WIE WÄHLT MAN DIE RICHTIGE SEILLÄNGE?
Die entscheidenden Faktoren bei der Wahl der benötigten Seillänge sind die Erschließung des Waldes durch Rückegassen sowie die Hangneigung.
Interessanterweise zeigt die Praxis häufig, dass ein kürzeres Seil auf der Seiltrommel sogar Vorteile bietet. So lässt sich leichter sicherstellen, dass das Seil sauber und gleichmäßig aufgespult bleibt. Außerdem ist bei Forstseilwinden ohne konstante Zugkraft die effektive Zugkraft größer, wenn sich weniger Seil auf der Trommel befindet.

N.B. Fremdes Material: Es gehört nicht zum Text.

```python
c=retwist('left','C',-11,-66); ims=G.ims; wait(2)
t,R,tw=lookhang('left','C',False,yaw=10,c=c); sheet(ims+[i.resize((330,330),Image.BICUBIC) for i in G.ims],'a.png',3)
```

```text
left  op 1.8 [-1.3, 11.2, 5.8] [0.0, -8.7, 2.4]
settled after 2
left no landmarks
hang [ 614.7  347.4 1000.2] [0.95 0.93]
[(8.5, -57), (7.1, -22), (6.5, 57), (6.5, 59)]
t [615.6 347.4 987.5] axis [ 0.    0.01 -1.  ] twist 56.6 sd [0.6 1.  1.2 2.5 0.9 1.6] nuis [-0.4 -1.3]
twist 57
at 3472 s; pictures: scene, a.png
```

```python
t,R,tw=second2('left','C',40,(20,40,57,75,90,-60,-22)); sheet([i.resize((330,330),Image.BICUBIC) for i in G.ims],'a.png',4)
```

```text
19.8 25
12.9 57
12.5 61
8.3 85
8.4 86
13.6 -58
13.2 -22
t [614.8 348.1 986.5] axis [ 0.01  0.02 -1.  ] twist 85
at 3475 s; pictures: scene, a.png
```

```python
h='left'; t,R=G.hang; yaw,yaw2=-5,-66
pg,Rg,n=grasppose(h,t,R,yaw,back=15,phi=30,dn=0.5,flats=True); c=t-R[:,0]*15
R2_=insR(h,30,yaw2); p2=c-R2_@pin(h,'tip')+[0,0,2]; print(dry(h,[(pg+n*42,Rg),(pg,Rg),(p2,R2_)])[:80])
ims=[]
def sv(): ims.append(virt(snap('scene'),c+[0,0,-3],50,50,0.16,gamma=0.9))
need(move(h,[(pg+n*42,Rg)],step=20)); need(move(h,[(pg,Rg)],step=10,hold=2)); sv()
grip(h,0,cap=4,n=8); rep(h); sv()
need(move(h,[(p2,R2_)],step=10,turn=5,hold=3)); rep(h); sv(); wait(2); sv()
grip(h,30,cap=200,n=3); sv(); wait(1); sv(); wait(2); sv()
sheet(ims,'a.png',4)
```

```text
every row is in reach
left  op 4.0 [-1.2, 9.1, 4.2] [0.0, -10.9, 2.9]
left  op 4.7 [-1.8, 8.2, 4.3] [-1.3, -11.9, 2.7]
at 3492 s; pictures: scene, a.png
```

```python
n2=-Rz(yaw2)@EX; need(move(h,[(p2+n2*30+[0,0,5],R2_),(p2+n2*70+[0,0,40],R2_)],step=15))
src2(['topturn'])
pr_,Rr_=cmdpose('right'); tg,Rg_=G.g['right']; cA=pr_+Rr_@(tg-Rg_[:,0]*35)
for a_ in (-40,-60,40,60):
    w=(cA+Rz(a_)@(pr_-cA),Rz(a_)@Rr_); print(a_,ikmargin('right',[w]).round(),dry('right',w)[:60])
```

Ein zu langes Seil lässt sich nur schwer dauerhaft sauber aufspulen. Die Folgen sind Seilbeschädigungen, ungleichmäßiges Aufwickeln und in der Praxis häufig ein Seilbruch etwa in der Mitte des Seils. Deshalb ist es in vielen Fällen sinnvoller, bei Bedarf ein Verlängerungsseil zu verwenden, als dauerhaft ein zu langes Seil auf der Trommel zu haben.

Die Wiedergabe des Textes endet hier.